Mr. Dale was standing outside his home when he was
approached by a Caucasian male who was wearing the vest of a
utility worker and was between thirty to forty years old. Mr. Dale
allowed the man into his home after the man said that he was
employed by the gas company and needed to enter the house to
perform work. When Mr. Dale entered his house, he saw three
other men assaulting his wife. Mr. Dale and his wife were bound
with duct tape. Mr. Dale then was struck repeatedly on the head
and face, kicked in the torso, and had his finger twisted so that
he would respond to questioning about the location of his
money.

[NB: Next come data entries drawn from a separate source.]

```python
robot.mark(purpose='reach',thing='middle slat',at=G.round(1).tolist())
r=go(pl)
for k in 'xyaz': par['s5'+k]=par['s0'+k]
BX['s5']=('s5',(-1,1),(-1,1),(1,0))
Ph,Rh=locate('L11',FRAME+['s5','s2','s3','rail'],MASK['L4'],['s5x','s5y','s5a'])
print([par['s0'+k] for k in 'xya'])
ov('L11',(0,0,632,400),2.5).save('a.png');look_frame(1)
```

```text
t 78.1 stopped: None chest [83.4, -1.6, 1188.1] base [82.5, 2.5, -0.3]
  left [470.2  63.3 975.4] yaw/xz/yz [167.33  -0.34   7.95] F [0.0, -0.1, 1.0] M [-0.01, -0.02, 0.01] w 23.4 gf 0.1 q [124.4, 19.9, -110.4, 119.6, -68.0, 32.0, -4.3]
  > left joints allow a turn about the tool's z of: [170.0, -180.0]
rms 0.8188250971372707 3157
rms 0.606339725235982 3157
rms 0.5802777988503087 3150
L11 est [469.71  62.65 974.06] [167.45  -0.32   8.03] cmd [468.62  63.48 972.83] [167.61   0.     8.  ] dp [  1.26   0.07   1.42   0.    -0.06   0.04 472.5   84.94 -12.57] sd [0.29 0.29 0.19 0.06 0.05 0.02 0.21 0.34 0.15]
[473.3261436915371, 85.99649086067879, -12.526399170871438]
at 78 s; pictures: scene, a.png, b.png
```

The four men proceeded to ransack the Dale home.
At approximately 3:00 p.m., Julia Heppner, a caregiver to
the Dales, arrived at the residence. The garage door was open[],
he kitchen table and [the]
contents had been removed from that item. As Ms. Heppner
looked into the hallway adjacent to the kitchen, she saw Mrs.
Dale lying on the floor bound by duct tape. Ms. Heppner began
to search for a telephone when she heard Mr. Dale cry for help.
She found Mr. Dale badly beaten. The telephone had been pulled
from the wall, so Ms. Heppner drove to a nearby store and
telephoned police from that location.
Peters Township Police Sergeant Donald E. Heinlein and
Peters Township Police Officer Brian Barbour responded to the
call. At that time, there was a substantial amount of snow on the
ground. When the police officers arrived, they discovered that
Mrs. Dale was dead. The coroner testified that she died from a
heart attack that was caused by the attack. Mr. Dale was
bleeding from his face, had cuts and bruises on his face, and had
bruising in his right rib area. Brian Shugar, the EMS supervisor
who arrived at the scene shortly after the police, stated that Mr.
Dale appeared severely beaten and that Mr. Dale told Mr. Shugar
that he had been hit in the head as well as kicked in the chest.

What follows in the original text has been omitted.